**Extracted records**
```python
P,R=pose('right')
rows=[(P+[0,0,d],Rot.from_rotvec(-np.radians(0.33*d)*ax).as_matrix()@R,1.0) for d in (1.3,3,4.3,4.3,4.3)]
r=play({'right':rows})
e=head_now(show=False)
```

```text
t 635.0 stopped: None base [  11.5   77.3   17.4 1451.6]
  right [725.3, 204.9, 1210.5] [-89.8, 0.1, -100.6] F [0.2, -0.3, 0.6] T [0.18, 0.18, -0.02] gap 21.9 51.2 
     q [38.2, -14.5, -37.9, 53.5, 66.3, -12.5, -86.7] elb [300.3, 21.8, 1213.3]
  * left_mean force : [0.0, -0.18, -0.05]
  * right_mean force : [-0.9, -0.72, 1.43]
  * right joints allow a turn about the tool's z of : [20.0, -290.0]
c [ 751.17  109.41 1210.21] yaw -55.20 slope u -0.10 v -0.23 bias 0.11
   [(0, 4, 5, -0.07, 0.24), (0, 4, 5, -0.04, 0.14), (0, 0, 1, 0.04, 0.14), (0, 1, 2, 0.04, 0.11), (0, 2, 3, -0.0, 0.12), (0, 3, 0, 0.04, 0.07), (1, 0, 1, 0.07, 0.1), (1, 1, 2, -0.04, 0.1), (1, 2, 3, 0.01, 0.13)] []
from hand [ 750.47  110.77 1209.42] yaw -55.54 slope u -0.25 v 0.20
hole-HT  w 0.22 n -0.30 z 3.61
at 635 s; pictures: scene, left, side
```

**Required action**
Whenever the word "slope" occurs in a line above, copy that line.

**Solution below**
c [ 751.17  109.41 1210.21] yaw -55.20 slope u -0.10 v -0.23 bias 0.11
from hand [ 750.47  110.77 1209.42] yaw -55.54 slope u -0.25 v 0.20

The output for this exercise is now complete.